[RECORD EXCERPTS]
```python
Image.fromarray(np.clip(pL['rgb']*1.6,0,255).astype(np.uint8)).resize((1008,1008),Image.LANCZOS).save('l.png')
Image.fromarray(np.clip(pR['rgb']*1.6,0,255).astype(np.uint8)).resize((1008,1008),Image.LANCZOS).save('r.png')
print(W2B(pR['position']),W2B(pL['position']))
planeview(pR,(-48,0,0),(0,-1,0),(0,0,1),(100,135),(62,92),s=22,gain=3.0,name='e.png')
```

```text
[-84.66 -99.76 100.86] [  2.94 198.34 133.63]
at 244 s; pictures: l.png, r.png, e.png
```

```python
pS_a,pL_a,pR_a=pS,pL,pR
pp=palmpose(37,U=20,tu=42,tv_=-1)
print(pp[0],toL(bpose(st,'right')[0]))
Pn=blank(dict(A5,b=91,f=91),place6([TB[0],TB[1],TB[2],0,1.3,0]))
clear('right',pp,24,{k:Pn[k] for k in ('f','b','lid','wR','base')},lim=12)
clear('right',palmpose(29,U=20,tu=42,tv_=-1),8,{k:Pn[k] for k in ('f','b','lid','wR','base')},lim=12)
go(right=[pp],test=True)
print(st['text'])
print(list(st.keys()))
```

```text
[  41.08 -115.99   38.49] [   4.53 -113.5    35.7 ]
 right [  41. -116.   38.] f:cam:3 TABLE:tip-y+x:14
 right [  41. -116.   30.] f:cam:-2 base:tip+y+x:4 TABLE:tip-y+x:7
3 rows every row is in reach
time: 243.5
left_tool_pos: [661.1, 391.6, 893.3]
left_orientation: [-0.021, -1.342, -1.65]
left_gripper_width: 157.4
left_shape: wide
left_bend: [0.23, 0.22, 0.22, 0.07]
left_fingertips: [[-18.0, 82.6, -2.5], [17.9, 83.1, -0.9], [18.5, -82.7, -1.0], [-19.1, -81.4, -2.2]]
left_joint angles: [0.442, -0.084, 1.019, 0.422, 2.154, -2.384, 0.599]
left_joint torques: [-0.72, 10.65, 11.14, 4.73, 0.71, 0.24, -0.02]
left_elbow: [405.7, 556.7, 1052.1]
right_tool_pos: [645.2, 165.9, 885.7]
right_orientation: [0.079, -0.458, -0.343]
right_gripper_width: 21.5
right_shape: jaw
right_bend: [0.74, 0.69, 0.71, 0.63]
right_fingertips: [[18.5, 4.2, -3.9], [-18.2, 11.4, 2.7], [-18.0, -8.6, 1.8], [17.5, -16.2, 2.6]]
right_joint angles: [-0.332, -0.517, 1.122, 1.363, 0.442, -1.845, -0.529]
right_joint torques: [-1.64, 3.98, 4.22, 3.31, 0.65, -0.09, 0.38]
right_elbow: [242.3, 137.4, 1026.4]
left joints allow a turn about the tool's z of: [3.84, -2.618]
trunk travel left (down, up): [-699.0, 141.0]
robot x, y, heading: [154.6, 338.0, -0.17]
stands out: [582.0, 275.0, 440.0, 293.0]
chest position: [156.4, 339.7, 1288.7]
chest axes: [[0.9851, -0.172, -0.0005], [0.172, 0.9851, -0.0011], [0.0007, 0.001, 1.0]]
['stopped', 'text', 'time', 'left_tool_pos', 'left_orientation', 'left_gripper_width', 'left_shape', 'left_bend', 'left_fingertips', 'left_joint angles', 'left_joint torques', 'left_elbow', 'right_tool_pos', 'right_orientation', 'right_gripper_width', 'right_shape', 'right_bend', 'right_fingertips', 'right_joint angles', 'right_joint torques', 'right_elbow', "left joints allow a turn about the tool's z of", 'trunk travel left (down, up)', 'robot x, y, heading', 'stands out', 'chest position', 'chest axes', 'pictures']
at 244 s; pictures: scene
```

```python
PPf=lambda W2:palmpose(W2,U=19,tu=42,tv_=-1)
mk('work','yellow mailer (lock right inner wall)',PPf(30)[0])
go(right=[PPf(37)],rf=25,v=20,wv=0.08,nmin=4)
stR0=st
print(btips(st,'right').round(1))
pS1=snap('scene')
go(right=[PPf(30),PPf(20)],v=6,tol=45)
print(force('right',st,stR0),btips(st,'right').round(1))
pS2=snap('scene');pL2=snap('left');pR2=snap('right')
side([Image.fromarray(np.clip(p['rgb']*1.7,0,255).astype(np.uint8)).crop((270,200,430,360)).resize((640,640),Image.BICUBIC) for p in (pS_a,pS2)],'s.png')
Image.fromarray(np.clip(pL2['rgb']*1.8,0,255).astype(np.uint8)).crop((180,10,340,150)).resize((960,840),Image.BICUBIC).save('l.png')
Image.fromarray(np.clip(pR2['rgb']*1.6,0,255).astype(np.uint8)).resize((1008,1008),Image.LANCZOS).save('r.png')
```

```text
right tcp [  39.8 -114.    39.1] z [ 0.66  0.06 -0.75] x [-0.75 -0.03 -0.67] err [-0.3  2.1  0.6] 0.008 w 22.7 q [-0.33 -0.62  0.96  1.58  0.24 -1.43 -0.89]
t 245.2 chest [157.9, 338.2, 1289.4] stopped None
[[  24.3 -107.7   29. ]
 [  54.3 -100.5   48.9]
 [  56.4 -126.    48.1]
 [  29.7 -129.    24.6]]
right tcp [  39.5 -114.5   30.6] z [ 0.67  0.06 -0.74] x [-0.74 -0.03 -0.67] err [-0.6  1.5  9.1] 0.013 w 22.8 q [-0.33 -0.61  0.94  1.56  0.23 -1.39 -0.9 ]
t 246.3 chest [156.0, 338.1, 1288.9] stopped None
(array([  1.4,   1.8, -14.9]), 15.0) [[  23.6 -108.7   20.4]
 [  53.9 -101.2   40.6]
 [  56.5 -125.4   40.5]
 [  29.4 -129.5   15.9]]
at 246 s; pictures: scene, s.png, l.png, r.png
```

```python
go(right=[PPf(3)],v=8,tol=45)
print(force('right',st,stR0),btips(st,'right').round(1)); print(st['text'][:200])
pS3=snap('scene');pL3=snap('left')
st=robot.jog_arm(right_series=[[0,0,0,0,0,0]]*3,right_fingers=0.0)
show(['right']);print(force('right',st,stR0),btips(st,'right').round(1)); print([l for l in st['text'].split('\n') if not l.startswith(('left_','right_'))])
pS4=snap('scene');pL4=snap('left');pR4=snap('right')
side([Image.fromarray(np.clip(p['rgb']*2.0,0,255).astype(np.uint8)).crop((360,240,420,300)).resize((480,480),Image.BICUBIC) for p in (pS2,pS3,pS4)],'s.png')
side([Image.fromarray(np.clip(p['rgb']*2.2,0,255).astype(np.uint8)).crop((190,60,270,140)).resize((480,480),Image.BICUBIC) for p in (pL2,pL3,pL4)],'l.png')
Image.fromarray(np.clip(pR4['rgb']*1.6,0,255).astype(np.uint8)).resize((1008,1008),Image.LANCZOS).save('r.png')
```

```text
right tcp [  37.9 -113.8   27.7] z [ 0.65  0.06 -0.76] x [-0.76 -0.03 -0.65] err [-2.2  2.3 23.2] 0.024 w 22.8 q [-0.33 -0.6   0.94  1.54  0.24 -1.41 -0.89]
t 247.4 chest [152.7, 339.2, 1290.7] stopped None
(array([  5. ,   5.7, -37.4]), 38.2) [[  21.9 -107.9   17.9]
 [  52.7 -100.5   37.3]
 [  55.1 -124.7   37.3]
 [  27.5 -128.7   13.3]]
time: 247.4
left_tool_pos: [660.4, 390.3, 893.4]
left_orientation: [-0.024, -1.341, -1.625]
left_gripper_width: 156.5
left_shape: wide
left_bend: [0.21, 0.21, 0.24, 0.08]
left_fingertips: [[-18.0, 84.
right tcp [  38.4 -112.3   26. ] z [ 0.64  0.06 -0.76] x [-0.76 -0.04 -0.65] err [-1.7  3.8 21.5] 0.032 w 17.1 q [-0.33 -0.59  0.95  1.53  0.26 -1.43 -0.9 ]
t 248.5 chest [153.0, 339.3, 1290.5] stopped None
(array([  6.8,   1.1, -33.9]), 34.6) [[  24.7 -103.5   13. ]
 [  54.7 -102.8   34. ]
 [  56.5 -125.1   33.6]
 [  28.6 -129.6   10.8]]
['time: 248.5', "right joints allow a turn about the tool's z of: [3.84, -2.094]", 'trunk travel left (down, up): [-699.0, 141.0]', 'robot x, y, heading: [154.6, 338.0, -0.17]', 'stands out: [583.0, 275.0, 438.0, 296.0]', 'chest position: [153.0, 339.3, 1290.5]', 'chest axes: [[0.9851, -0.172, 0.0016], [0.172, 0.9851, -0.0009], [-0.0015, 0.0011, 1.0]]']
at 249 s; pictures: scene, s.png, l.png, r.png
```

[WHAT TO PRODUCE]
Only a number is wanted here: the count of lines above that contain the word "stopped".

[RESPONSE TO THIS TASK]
5